Hace muchos años y en medio de la investigación histórica que realicé sobre el Atlético Bucaramanga, juré que deseaba saber en dónde estaban los jugadores que habían vestido la camiseta del equipo en 1975. Al loco Vilarete lo veía seguido aquí y en Santa Marta; me encontré con el ‘vallenato’ Agudelo, hablé con Alfredo Arango antes de que falleciera hace 20 años, también con su hermano José del Carmen. Con Pedrito Ardila y con ‘Papo’ Flórez me veía todas las semanas; fui a Buenos Aires para abrazar a Miguelucci y a mi regreso de la Argentina almorcé en Bogotá con ‘el burro’ Centeno.
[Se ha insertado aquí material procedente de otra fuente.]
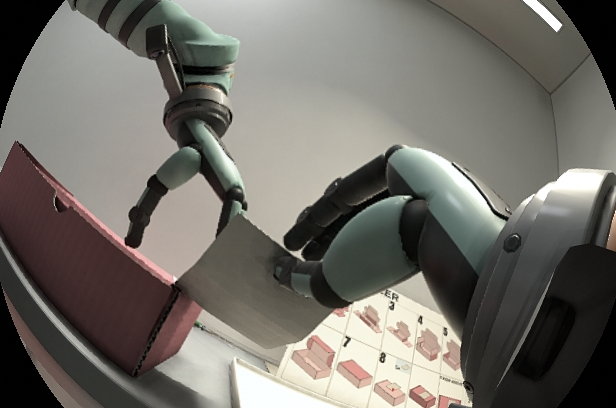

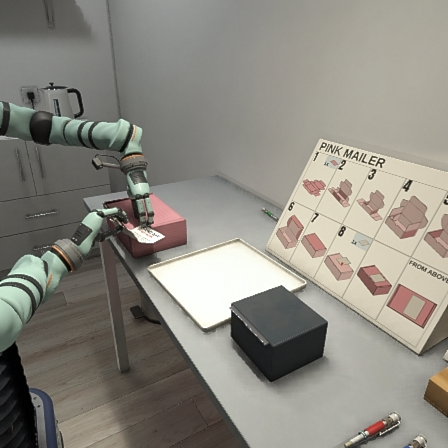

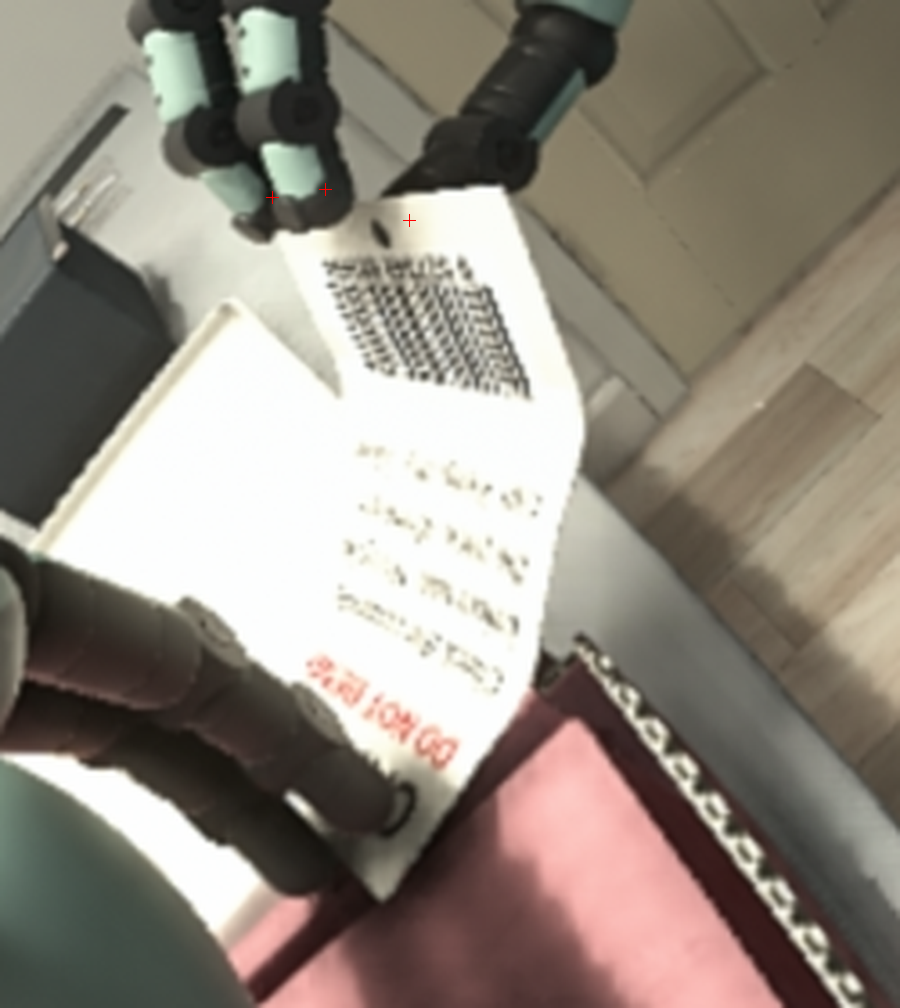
Buscando a Zelaya, aparecieron los otros dos paraguayos: Atilio López y ‘el pato’ Bareiro. Carlos Gaviria asomó la cabeza desde Medellín y cómo olvidar a Frascuelli a quien veía seguido antes de morir en el accidente del avión de Avianca en Cúcuta. El técnico era Víctor Pignanelli a quien fuimos a despedir al Aeropuerto Palonegro antes de partir rumbo a Uruguay.
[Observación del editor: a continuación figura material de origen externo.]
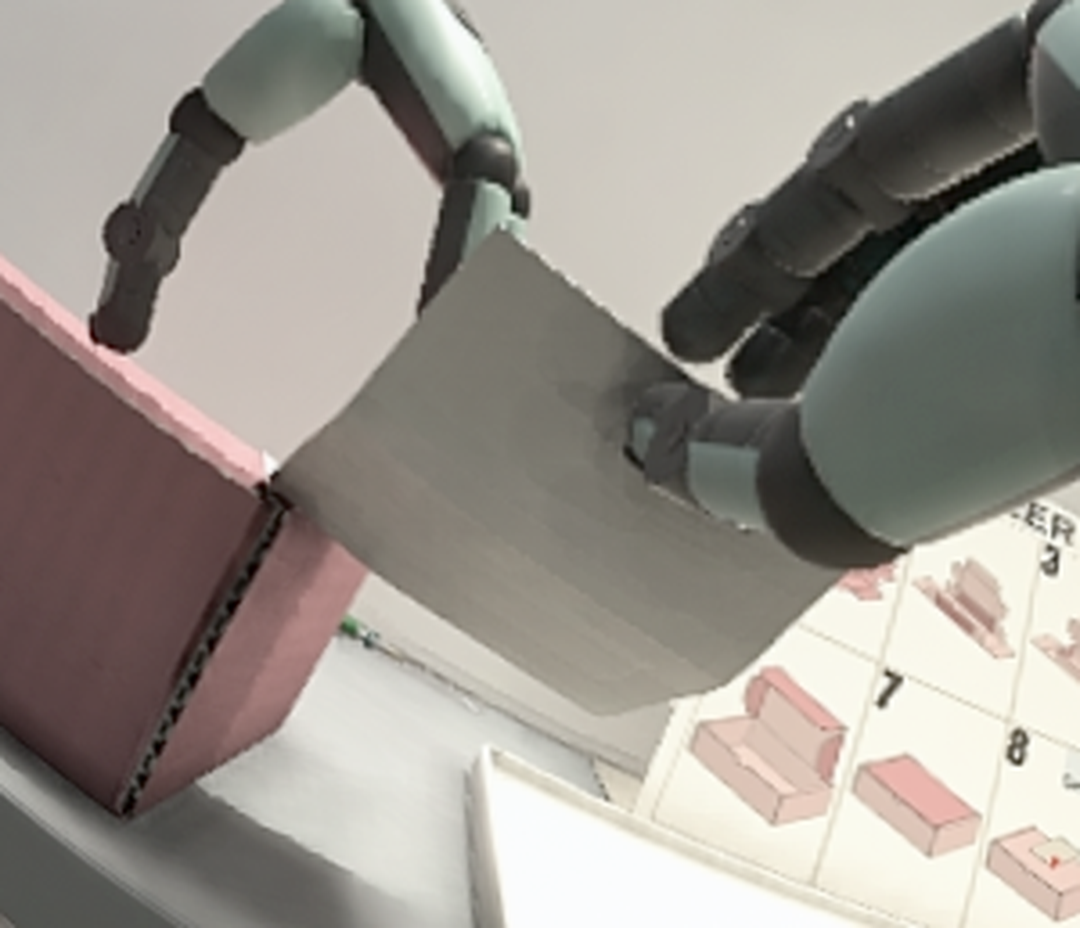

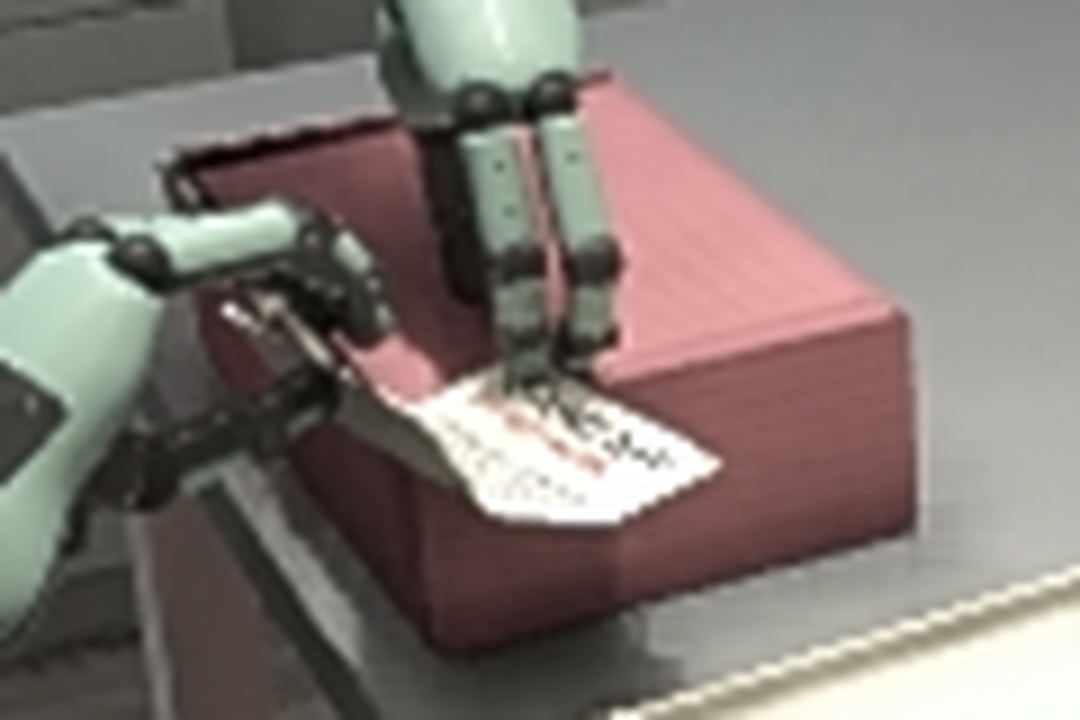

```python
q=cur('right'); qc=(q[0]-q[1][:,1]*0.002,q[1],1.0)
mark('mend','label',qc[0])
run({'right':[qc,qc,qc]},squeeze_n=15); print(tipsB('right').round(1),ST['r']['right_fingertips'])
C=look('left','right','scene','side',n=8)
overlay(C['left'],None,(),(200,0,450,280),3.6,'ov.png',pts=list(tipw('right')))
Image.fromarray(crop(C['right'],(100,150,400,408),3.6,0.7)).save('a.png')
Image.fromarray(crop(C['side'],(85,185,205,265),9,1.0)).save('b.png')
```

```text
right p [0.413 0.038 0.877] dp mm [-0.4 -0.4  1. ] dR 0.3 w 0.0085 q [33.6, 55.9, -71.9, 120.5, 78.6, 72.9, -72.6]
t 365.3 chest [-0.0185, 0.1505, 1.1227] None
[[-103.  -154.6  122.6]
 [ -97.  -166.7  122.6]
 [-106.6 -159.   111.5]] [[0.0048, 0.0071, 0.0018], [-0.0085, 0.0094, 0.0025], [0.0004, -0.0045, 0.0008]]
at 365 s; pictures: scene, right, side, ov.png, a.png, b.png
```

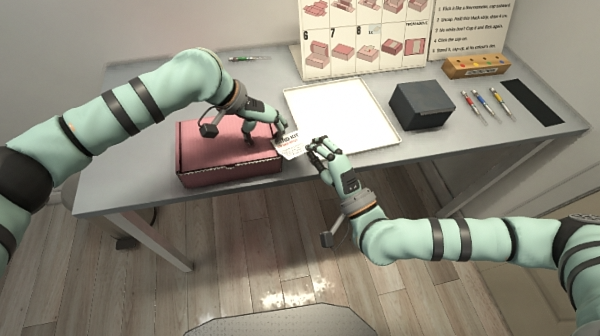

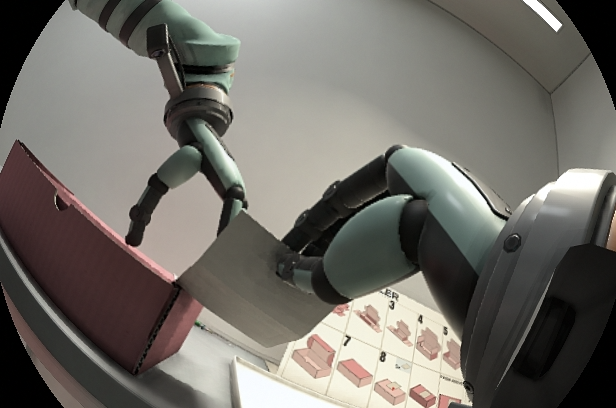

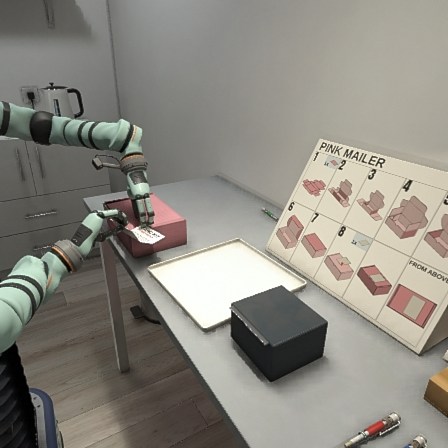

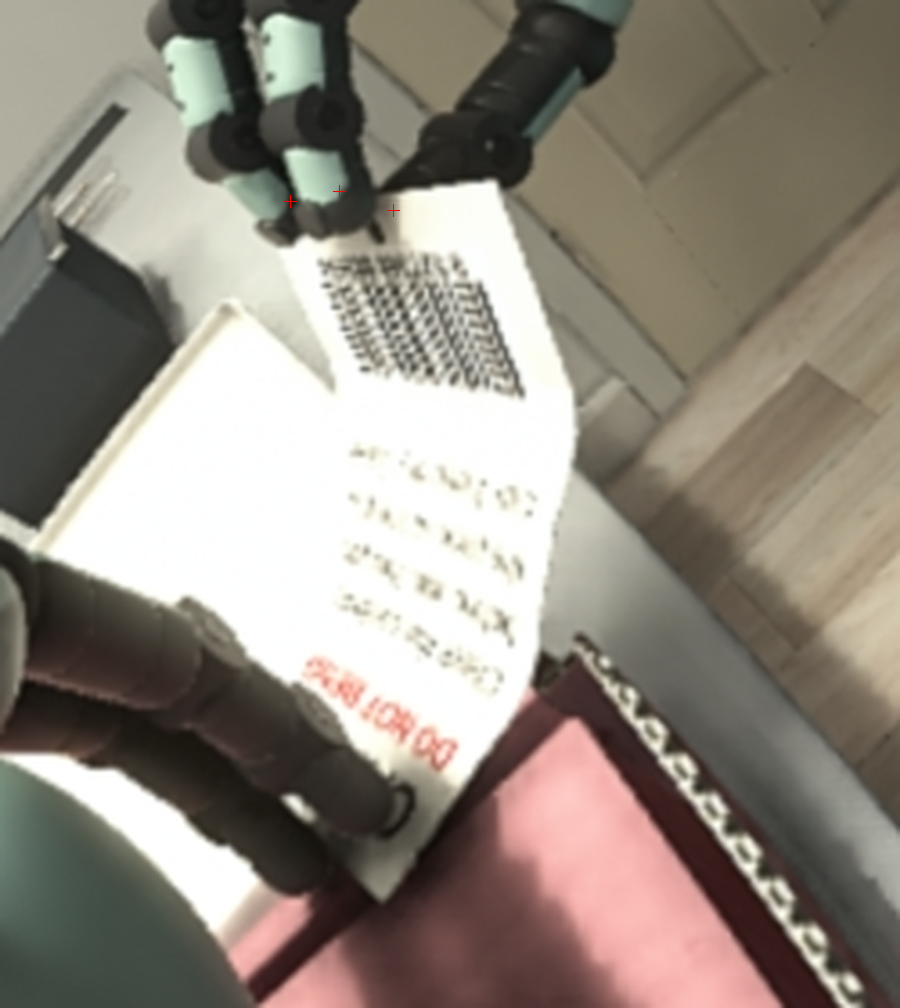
Hace dos semanas, gracias al grupo ‘Hablemos de fútbol’, contacté a un vallecaucano que jugaba en ese equipo: Oscar Panesso Valencia, más conocido como ‘el mono’ Panesso. Este volante ocho, nacido en Cali el 9 de septiembre de 1951 y criado en el barrio Bretaña donde todo el mundo se amaña, se inició en el fútbol jugando torneos de la liga del Valle con el equipo Lavandería América Central y todo gracias a que su hermano mayor, Miguel Ángel, era futbolista profesional con el Boca Juniors y luego pasó al Deportivo Cali. Oscar salía de la mano como mascota del cuadro azucarero y terminó siendo hincha del onceno verdiblanco.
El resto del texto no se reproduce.